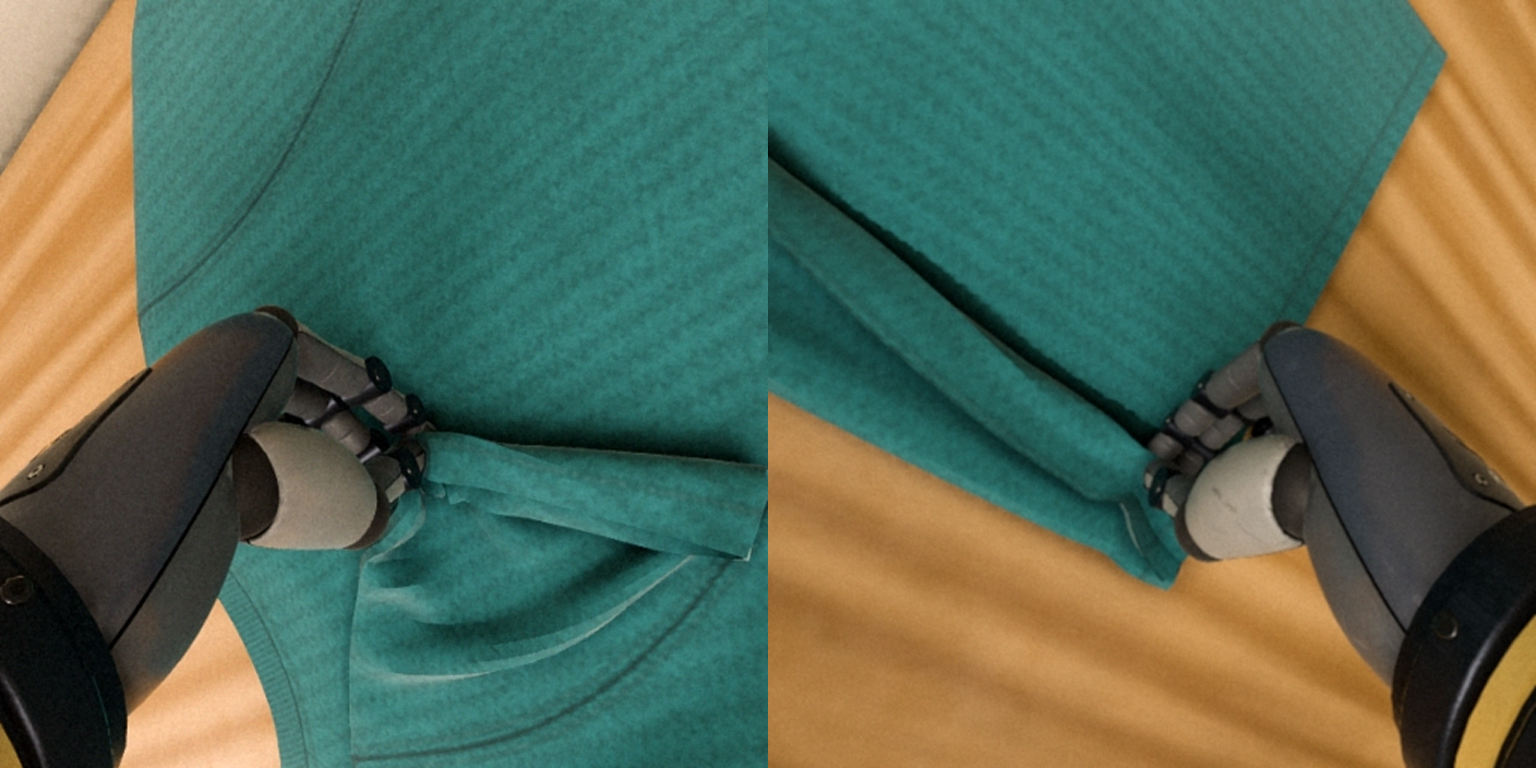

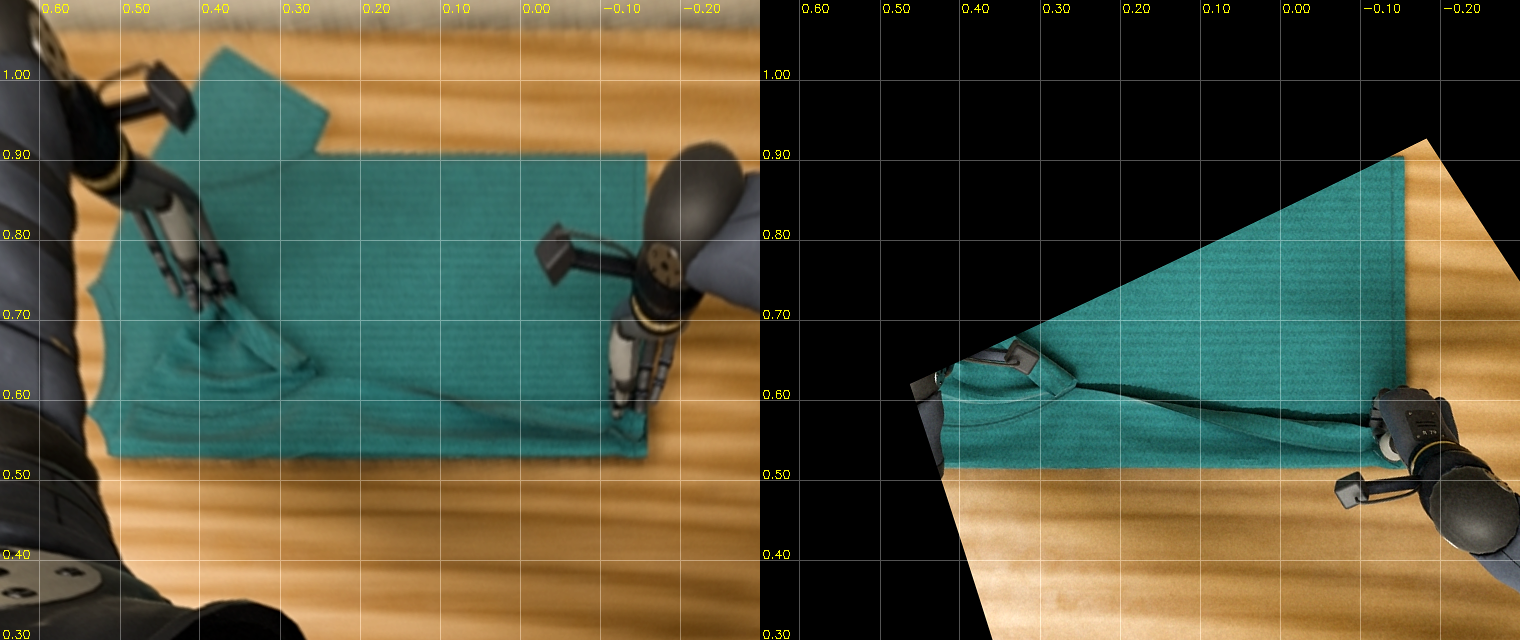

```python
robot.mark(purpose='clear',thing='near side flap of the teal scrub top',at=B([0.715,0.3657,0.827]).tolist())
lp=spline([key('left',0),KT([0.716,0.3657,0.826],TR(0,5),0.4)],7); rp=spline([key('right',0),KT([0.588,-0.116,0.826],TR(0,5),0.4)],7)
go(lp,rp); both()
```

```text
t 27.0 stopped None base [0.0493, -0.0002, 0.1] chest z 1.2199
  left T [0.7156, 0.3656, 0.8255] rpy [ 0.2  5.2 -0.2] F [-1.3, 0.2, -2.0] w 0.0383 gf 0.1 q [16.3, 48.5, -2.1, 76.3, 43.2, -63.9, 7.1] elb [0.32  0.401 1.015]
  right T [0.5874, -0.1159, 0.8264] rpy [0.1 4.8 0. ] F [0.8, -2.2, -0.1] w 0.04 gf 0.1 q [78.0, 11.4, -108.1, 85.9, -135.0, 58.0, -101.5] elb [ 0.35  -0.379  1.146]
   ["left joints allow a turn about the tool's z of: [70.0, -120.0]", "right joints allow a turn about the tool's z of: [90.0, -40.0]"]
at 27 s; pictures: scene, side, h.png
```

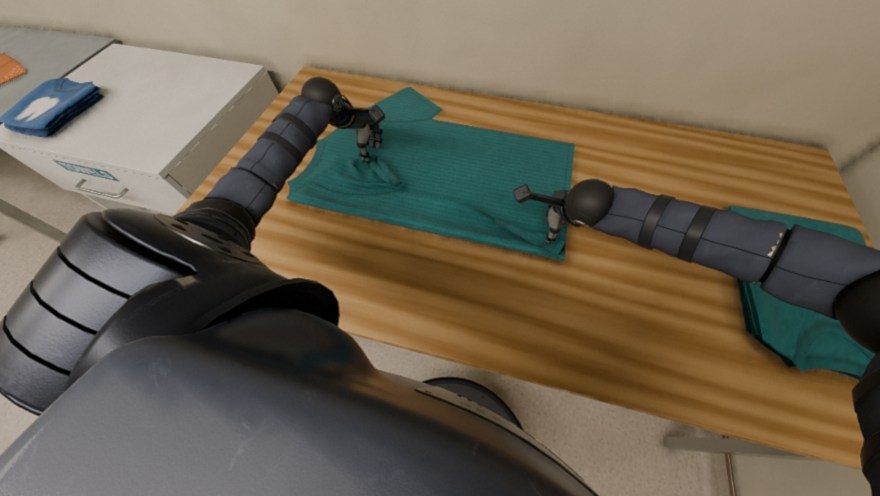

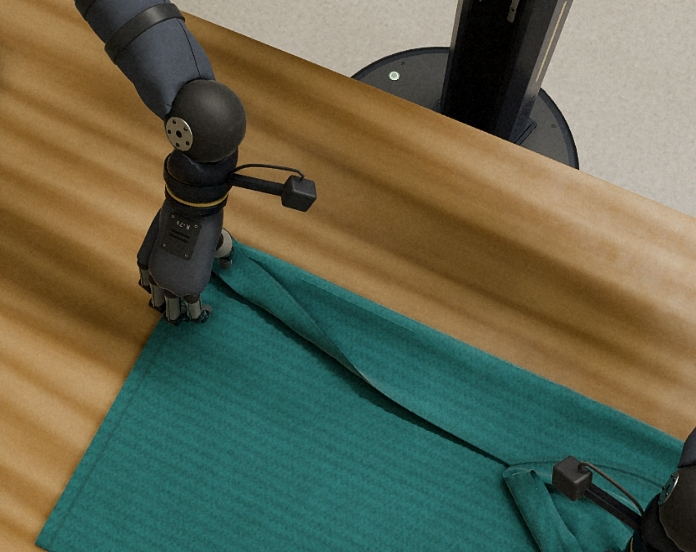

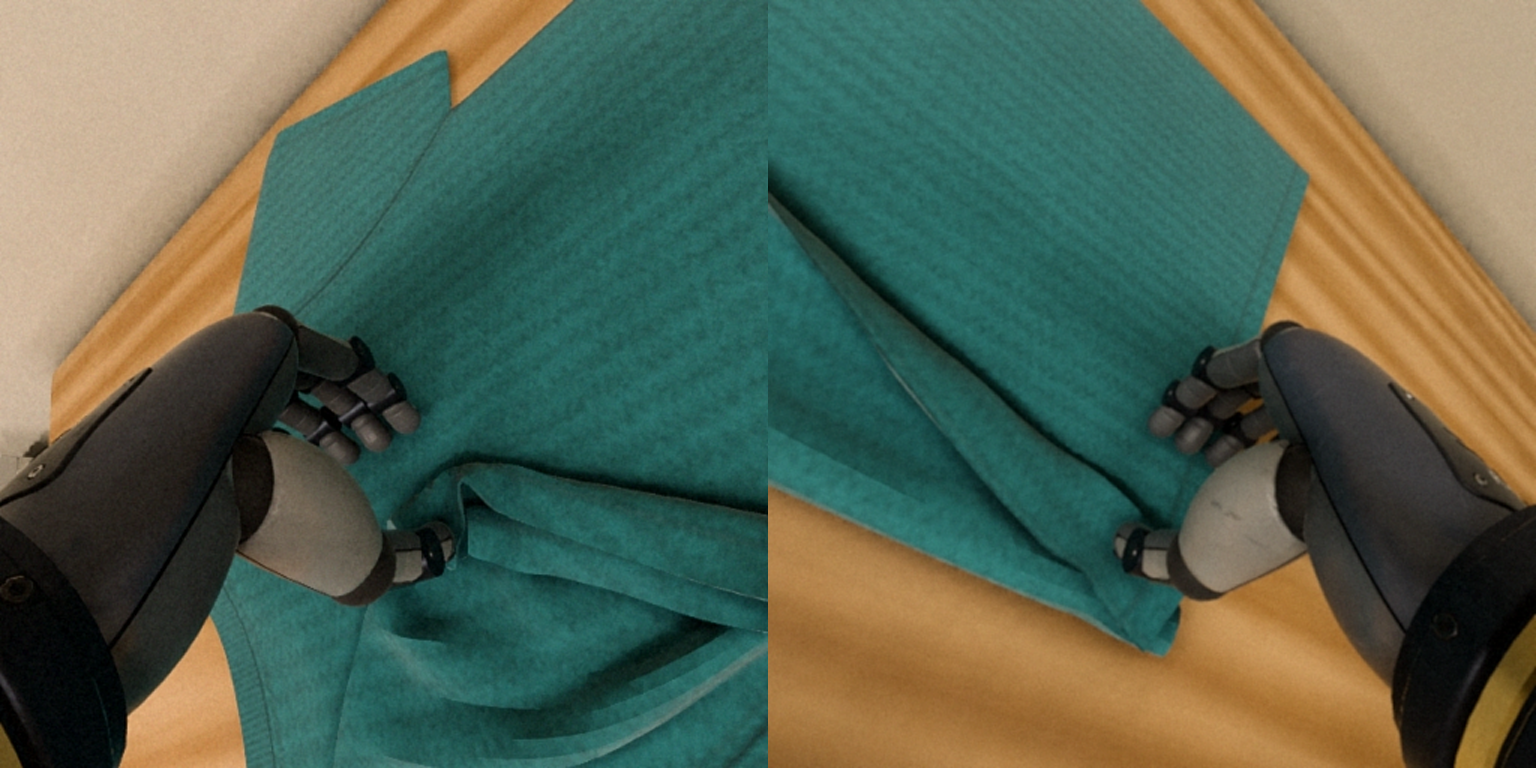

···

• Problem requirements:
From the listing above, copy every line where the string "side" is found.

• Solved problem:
robot.mark(purpose='clear',thing='near side flap of the teal scrub top',at=B([0.715,0.3657,0.827]).tolist())
at 27 s; pictures: scene, side, h.png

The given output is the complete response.